Everything comes and goes, marked by lovers and styles of clothes

Here I am, basking in the rays of my flatscreen monitor in the wee hours as I occasionally am, insomnia victim once again. When I was up at five a.m. a week ago, though, it wasn't due to insomnia -- it was because my lover was in town for seven hours. He'd called me a few weeks before and arranged a layover on a London-->San Francisco flight. I was to pick him up at JFK at midnight and drop him back off at seven ack emma. I worried over the course of those weeks that the visit would leave me upset, that it would seem tantalizing but not satisfying. I was deliriously happy to discover myself wrong. I've developed quite a taste for the ephemeral over the last several years, and this turned out to be the ultimate proof of that.

I've always been an impatient person. There's a photo of me at five years old, pouting because I'm in my party dress, but there is NO PARTY YET. When things finally do happen, I've often hung on to them hard, not wanting to let go -- I can't count the number of restaurants and parties I've closed down. Looking at all that from my current vantage, though, I can see that they're two sides of the same coin, and are both just me wishing I could control the flow of time.
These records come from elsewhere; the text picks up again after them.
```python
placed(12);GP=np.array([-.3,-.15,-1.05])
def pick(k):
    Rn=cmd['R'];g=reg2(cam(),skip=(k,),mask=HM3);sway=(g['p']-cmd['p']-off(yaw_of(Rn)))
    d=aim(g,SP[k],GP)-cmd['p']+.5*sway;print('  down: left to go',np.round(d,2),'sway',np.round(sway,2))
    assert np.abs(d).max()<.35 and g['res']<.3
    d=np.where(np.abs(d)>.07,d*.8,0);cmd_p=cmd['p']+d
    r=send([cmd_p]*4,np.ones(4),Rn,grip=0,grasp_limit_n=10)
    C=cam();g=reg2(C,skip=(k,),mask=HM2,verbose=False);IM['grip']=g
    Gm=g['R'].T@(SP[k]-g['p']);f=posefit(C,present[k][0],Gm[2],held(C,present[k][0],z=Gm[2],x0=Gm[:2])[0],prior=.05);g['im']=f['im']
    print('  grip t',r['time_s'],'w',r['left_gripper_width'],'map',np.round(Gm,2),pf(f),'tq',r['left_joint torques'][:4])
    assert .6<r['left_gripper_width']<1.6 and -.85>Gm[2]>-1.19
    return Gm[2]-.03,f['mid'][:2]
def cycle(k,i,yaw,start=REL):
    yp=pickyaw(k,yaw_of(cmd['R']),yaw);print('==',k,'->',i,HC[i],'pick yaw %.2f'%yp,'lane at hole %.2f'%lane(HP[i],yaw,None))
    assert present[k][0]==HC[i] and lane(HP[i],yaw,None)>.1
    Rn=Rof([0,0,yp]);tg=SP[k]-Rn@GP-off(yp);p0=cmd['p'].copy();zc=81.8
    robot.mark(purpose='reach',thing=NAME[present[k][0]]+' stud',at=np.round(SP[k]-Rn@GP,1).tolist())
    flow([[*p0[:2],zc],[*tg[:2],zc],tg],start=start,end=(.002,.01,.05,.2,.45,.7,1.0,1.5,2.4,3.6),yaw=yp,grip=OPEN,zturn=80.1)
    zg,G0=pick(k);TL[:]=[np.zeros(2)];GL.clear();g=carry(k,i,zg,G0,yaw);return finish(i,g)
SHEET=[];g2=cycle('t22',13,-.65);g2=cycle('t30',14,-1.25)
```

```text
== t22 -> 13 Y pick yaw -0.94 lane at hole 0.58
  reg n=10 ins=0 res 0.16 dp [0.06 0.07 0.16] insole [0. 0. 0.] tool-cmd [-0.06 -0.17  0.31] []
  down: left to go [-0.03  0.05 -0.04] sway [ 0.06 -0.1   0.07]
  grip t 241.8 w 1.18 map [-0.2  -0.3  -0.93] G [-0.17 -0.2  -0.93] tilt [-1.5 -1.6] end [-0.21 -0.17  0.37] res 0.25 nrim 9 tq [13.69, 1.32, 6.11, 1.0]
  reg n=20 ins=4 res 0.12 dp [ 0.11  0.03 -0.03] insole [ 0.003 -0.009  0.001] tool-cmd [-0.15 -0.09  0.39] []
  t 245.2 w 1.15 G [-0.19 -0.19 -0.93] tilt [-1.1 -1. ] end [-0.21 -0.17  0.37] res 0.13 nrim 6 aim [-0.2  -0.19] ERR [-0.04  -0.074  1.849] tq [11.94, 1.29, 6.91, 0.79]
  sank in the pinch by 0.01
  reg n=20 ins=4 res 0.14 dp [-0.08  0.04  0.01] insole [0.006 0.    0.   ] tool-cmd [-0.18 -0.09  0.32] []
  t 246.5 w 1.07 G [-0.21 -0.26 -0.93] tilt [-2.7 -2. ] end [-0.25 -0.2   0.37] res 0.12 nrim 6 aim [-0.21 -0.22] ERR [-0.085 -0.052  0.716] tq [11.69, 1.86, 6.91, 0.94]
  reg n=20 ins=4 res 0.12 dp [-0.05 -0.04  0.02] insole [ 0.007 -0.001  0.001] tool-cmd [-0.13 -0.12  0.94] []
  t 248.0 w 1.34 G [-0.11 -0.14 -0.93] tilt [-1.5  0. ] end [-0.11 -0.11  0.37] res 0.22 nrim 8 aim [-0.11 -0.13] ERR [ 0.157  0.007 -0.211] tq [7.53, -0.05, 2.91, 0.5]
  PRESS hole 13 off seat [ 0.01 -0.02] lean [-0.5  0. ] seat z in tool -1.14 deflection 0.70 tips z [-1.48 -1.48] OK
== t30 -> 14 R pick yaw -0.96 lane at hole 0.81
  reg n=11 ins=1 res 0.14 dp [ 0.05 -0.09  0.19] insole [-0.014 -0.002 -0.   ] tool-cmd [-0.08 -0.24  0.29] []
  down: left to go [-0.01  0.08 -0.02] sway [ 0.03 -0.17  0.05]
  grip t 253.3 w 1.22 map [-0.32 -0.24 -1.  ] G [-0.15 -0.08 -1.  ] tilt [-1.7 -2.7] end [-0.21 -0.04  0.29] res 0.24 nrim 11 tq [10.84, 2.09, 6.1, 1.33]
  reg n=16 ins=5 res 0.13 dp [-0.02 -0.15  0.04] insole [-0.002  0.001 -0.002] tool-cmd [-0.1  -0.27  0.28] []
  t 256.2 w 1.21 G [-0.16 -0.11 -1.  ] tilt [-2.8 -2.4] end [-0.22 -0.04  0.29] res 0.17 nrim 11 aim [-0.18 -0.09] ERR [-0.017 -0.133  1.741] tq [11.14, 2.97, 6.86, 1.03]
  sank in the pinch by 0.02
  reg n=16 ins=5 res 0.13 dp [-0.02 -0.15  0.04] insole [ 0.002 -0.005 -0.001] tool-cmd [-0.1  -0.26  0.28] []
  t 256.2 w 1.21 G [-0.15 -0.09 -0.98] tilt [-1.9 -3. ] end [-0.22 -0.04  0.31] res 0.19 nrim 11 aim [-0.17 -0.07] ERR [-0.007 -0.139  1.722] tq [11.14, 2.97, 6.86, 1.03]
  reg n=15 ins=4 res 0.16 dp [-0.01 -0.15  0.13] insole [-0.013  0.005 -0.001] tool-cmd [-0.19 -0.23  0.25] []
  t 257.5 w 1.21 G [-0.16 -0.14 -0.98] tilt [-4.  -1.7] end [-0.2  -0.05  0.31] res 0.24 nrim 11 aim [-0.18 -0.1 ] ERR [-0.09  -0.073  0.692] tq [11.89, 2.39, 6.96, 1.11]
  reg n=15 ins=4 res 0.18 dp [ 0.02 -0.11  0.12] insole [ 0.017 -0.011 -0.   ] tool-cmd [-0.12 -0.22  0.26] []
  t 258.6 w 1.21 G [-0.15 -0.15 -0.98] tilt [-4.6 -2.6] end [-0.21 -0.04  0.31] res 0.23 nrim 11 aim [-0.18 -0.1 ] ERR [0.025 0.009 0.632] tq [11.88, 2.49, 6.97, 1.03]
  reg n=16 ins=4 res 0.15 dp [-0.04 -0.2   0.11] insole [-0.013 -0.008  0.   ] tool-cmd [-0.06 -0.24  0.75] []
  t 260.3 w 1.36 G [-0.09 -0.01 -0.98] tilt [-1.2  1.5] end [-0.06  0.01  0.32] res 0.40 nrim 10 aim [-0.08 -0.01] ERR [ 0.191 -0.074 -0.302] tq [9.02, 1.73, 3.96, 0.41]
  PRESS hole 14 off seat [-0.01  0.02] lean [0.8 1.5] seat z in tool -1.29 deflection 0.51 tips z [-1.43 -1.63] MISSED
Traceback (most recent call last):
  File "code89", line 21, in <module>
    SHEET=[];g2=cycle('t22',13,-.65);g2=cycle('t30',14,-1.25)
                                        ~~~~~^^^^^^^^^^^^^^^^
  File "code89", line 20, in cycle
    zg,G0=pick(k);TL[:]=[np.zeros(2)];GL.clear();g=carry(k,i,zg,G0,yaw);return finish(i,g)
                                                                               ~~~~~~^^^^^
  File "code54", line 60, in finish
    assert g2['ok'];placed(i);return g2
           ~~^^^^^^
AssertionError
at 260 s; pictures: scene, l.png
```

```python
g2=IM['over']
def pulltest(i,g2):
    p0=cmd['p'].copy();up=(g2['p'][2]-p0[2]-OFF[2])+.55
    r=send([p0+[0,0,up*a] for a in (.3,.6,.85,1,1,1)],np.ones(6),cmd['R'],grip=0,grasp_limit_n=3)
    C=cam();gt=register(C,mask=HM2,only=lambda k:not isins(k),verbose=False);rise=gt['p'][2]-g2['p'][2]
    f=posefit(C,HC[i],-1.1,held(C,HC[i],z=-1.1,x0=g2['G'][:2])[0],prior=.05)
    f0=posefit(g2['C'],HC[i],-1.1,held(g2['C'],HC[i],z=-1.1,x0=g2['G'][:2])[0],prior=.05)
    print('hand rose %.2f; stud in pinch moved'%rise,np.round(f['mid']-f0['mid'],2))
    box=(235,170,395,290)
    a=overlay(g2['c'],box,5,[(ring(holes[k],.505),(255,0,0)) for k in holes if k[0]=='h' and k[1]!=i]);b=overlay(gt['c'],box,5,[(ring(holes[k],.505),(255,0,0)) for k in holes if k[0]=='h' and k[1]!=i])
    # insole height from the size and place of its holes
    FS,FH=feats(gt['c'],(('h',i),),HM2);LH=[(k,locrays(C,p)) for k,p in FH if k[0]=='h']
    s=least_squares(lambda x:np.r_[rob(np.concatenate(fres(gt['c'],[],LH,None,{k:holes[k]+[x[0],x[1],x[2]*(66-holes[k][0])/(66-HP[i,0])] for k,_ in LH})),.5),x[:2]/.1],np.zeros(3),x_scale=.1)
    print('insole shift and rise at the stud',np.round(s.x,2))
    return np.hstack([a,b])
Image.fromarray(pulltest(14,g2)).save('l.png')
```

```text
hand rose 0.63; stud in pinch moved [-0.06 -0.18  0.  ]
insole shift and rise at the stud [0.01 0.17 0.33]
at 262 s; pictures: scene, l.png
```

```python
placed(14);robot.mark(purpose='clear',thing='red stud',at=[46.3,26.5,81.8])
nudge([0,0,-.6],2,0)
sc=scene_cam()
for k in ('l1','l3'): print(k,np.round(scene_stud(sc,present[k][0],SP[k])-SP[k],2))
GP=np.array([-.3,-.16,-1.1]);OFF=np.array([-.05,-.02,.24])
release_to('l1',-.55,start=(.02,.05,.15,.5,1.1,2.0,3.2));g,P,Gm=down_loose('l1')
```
Learning to garden eight or ten years ago started to change that. I got the hang of seasons; realized that winter wasn't simply a blank spot in the calendar for plants, but instead a vital, necessary downtime. I learned that although my beloved daffodils don't last all that long, they really will come back next year. It seemed intolerable at first, that some of the flowers I love most should bloom for such a brief period of time. But now I cherish the first sight of their buds, watch over their transition into flower, and clip the faded blossoms when they're blown so the bulbs will stay strong and store their energy for next year's growth.

Last winter, in February of 2005, Christo put up hundreds of orange gates in Central Park. I'd first heard about Christo many years before, and always said of him in my head, "Isn't He That Guy With the Islands and the Pink Stuff?". When I read about the Gates for the first time, I didn't really understand what the plan was; I didn't hate it, but I also didn't think on it very hard. He was just That Guy. But then the summer before the project went up I read an extended piece in the New Yorker and I GOT IT. There were conceptual drawings of the Gates, and I read what he and others had to say about the project, and I could see it, and I was very, very excited. In the fall the Met hosted a special exhibit on the Gates, with lots of the conceptual drawings as well as examples of the supports and the fabric for the gates themselves. I squee'd around the whole exhibit, vibrating and bouncing. As the date for the opening grew closer, though, I got nervous. I really didn't believe that the gates, in situ, could be as splendid as I'd imagined they would be.

I'd never been happier to be wrong. Somehow Christo knew exactly what they'd look like. As we roamed through the park, all over the park, the gates in place looked *precisely* as Christo had drawn them. But they were even more luminous and spectacular than he could possibly convey on paper. And throughout the two weeks that they were up in the park, an intrinsic part of my enjoyment was my understanding that they were going to GO AWAY SOON. Every time I visited them (and I went several times), I knew that I was seeing something special, something specific, something uniquely located in a time and a place. When I bid them farewell I felt like I'd really appreciated them fully, and would remember them always. Their very ephemerality in the tangible world tattooed their memory on my heart.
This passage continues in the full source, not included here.